Less common features include early onset of dysaesthesia in limbs and face at presentation, and extrapyramidal and pyramidal signs later in the illness.
The diagnosis of the newly recognized variant form of CJD can only be made on neuropathological examination, which is mandatory for confirmation of suspected clinical cases. The neuropathological diagnostic criteria are:
abundant kuru-type amyloid plaques surrounded by vacuoles (clearly visible in H&E and PAS stains);
spongiform change most prominent in the basal ganglia;
marked thalamic astrocytosis;
abundant PrP deposits on immuno-cytochemistry, including prominent "pericellular" deposition in cerebral and cerebellar cortex (especially in the molecular layer) .
Genetic analysis is required in every suspected case to exclude familial CJD; patients should have no history of exposure to human pituitary-derived products or any other source of iatrogenic CJD.
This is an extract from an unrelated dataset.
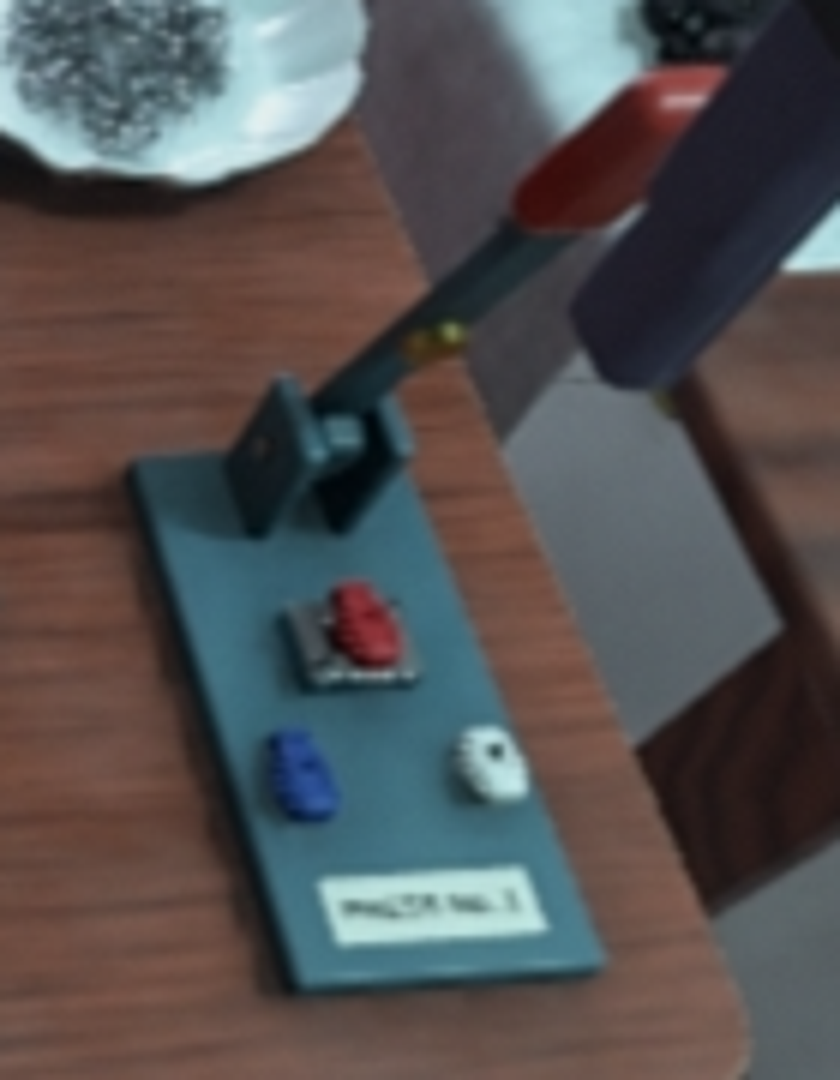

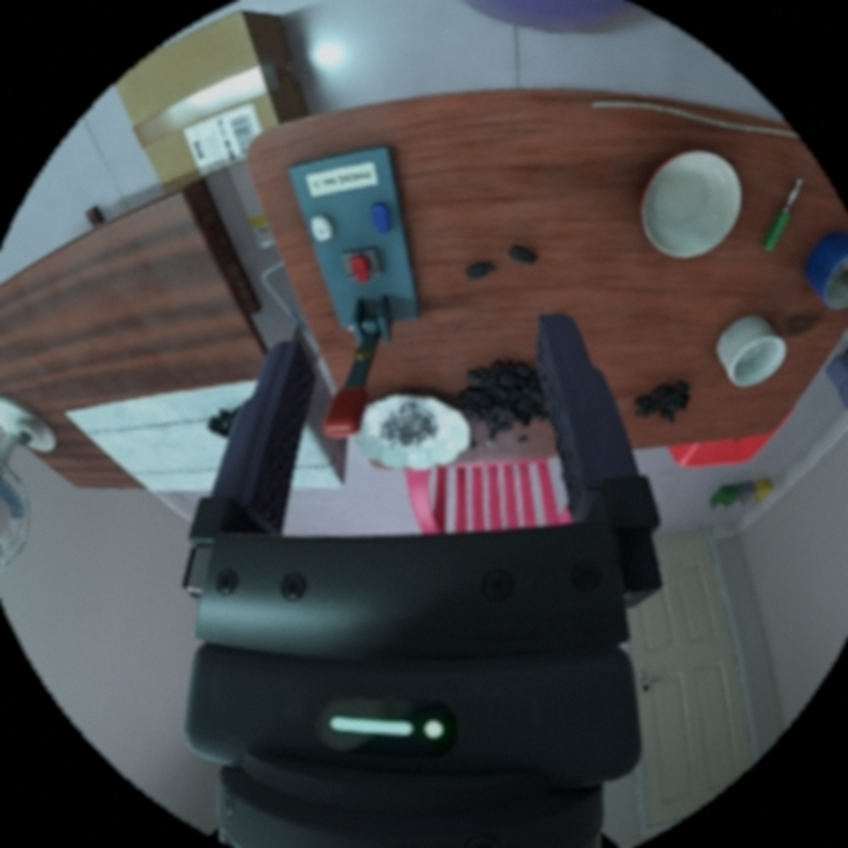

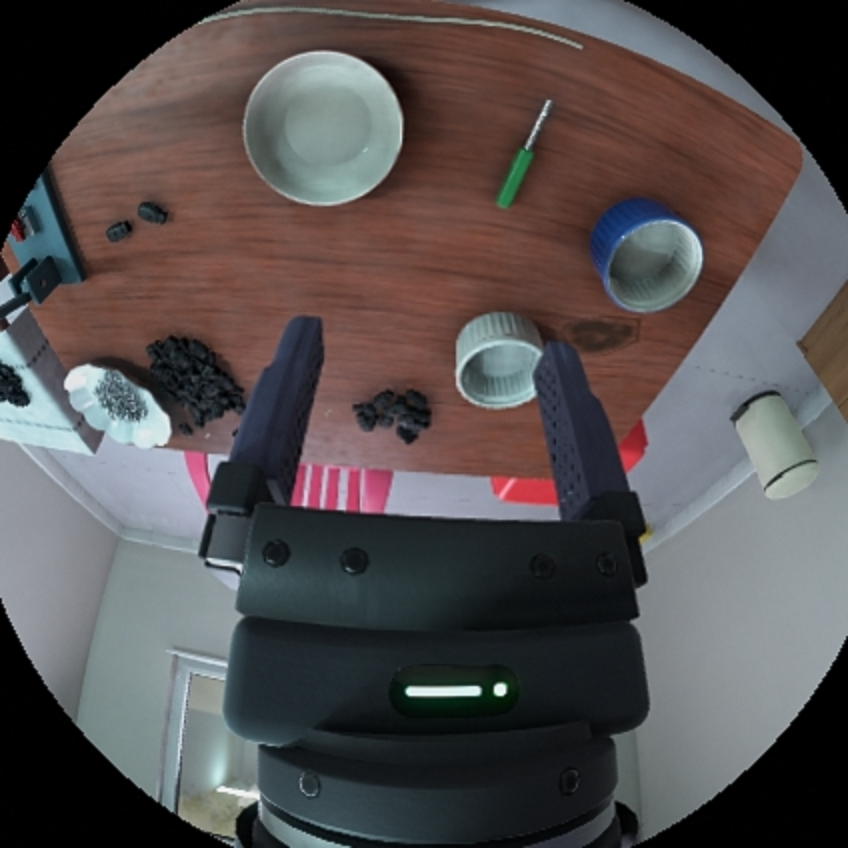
The present meeting considered that this recently described disorder is part of the CJD spectrum; it is a new variant form of CJD on grounds of its unique clinical and pathological features. BSE has been transmitted naturally and experimentally to a range of other animal species by the oral route, and it has been suggested that the emergent cluster of the new variant form of CJD may be a consequence of exposure of the human population to the BSE agent. It should be emphasised that such a link has not been proven.
After a thorough review of the characteristics of natural and experimental TSE, the consultation concluded that the type of lesions and the clinical presentation of the new variant form of CJD do not provide information on the possible origins of this disorder.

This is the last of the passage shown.